業星がそう言うと、周囲の空間が湾曲して変化していく。

それはまるで…

「なんだ、これは…。」

「戦場、でしょうか…?」


数多の死体、満たす硝煙の臭い。


「うぅ…これは…。」

「かなり不快ね…。」


業星が銃を構える。いつの間にか服装も軍服のようなものに変化していた。

「業よ、その重さを以て、全てを貫け。」


業星が放った弾丸は、ハントに向かう。

「クソッ!」

ハントは大剣で弾丸を弾こうとする。しかし、弾丸は大剣を弾き、

ハントの肩を掠める。


「ハント君!」

サンゲンが薙刀を持って業星へと走る。しかし。


「…!?」


サンゲンの動きが止まる。


「何よこれ…!」


杖を構えていたローラの体も静止している。


「サンゲンさん、ローラさん!?」

「何なのだ、これは…。体が、動かぬ…!」

「あれーハルト君。獣を気遣ってる暇はあるの?」

「業弾。

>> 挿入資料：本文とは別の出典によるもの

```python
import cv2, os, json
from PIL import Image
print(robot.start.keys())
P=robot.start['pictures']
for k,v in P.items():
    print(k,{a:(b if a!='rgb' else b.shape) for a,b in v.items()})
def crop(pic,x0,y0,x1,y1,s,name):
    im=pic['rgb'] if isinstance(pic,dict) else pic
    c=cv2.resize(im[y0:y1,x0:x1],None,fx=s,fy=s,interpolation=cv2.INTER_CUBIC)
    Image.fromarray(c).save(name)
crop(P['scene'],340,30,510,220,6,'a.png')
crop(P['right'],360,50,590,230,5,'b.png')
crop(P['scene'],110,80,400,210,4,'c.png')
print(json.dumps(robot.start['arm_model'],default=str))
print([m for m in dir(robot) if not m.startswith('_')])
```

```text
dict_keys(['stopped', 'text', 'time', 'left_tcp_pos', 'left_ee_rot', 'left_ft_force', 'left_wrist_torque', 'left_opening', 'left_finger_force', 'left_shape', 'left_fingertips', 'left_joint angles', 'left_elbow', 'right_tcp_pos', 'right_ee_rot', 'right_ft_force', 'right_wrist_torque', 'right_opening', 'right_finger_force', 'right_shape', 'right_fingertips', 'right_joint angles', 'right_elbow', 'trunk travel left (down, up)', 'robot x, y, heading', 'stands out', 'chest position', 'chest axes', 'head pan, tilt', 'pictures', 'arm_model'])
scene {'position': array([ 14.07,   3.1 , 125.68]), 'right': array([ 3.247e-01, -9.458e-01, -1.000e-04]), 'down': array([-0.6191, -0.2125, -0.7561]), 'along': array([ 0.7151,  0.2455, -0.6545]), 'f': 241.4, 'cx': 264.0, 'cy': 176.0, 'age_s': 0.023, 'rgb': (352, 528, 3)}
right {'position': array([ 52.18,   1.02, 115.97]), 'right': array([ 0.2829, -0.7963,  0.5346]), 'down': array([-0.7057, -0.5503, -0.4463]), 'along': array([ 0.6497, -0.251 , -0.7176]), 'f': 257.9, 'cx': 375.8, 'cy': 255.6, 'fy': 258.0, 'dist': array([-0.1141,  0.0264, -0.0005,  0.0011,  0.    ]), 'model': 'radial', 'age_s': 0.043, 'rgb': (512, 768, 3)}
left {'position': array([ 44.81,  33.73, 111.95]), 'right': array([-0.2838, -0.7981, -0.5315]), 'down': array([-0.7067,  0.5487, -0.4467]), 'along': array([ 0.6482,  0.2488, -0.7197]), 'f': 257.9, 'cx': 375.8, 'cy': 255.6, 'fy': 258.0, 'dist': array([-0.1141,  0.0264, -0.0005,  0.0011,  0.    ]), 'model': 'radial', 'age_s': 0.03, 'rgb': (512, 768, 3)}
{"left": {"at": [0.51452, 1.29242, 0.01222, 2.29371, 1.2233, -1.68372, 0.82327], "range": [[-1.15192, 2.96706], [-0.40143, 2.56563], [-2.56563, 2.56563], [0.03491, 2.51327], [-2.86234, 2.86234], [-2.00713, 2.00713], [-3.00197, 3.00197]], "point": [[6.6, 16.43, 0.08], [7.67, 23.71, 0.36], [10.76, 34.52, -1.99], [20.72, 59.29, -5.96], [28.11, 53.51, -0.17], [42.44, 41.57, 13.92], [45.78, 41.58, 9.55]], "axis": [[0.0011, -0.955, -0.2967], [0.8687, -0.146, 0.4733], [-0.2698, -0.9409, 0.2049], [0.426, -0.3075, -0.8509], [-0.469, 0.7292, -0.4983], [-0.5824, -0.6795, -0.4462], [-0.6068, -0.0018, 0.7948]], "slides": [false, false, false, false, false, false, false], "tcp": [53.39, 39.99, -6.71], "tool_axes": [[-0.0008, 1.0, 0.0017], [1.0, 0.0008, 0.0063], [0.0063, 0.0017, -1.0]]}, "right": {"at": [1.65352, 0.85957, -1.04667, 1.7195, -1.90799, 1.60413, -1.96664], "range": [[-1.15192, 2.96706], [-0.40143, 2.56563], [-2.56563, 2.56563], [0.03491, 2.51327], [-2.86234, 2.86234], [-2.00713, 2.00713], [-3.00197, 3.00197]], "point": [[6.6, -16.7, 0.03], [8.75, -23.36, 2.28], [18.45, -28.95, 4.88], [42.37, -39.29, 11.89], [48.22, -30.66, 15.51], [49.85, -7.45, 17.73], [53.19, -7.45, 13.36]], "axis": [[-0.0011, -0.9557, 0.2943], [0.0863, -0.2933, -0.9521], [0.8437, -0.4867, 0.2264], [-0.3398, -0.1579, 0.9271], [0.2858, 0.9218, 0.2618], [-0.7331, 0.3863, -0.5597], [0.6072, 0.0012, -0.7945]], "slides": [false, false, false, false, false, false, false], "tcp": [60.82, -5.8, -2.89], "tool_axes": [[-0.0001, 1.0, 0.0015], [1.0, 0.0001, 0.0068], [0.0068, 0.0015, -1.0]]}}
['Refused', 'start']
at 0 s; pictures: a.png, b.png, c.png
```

」


ハルトに向かって飛んだ弾丸は、ハントによって寸前の所で弾かれた。

「おっと、学習されてたか。」

「当たり前だ。断ち切る意思がお前の力には有効だってなァ!」

ハントは大剣を振るう。しかしその剣には、黒い"何か"が纏わりついている。


「"業壁"。」

完全に黒い障壁によって防がれる。


「くッ…!」

「今度はこっちからさ。"環業"。」

業星が弾丸を放つと、ハントを避け、大きく回転した軌道を取る。

「これは…?」

「ハントさん、避けてください!何かがおかしいです!」


「業は巡る。その間の何もかもを潰してでもね。」

円を描いた弾丸の軌道はだんだんと小さくなっていき、やがて空間を押し潰す。

ハントはその軌道からなんとか抜け出し、再び突撃した。


「オラァ!」

「無駄だっての。"業壁"。」


再び。完全に防がれる。


「クソッ…。何だってんだ。」

「悪いけど、グレイス君のそれと同じと思わない方がいい。」

「それに…。"気づいてる"よ。」


「クッ…。清水脈"絶痕"!」

息を潜めていたハルトが突撃する。しかし。


「輪業。」


業星は足元に二発。弾丸を撃ちこむ。

すると弾丸は影に沈み、再び実体を持って背後から襲い来る。

「がぁっ…!」

「業は巡る。避けられたと思わない方が良いよ?」


「ハルト!」

ハルトは背中から血を流す。

「大丈夫ですって、これしきの傷…!」


ハントは業星を睨む。

「てめェ…!」

「はは、怖い怖い。」


ハントとハルトは機会をうかがい、慎重に行動する。

「あれ?もっと来てよ、積極的にさぁ。」

「じゃなきゃ…。」


業星は隠れていたローラとサンゲンの方に銃口を向ける。

「この獣共を、殺しちゃうかもね?」

「…!」


「業を持たぬ獣共は、業に満ちたこの空間じゃ息さえ苦しいのさ。一体どうして抗えよう?」

「もちろん、獣共を見捨てるなら…」


ハントは業星の言葉を待たず突撃する。

「おっ、いいね!盛り上がって来た!」

業壁で防ぎながら、業星は言う。


「ま、喰らってやるつもりは毛頭ないけどね?」

「まだ!こっちです!」

側面からハルトが斬りかかる。しかし。


「"廻業"。」

ハントの正面から、黒い何かで構成された大剣が振り下ろされる。

また、ハルトの側面からもそれと同じ太刀が飛んで来る。

「うぉッ…!?」

「これは…ッ!」


「これは君たちが為した業だ。業は巡る。君がしてきたことも同様にね。」

「クソッ!」

「これらは君らと同じ"重さ"を持っている。防げても…弾けるかな?」


しかしハルトは、太刀を横に流して躱し、業星に斬りかかる。

「なっ…やるね。」

「磨いた技術を…今の一瞬の業如きが真似できるものか!」


しかし業星には傷一つ付かない。


「業は私の運命の相手さ。全て抱いて見せようか。」

「断ち切る意思を持ってなお…!」


「ま、最後まで立っていられるか、見ものだよ。」

業星はくすくすと笑う。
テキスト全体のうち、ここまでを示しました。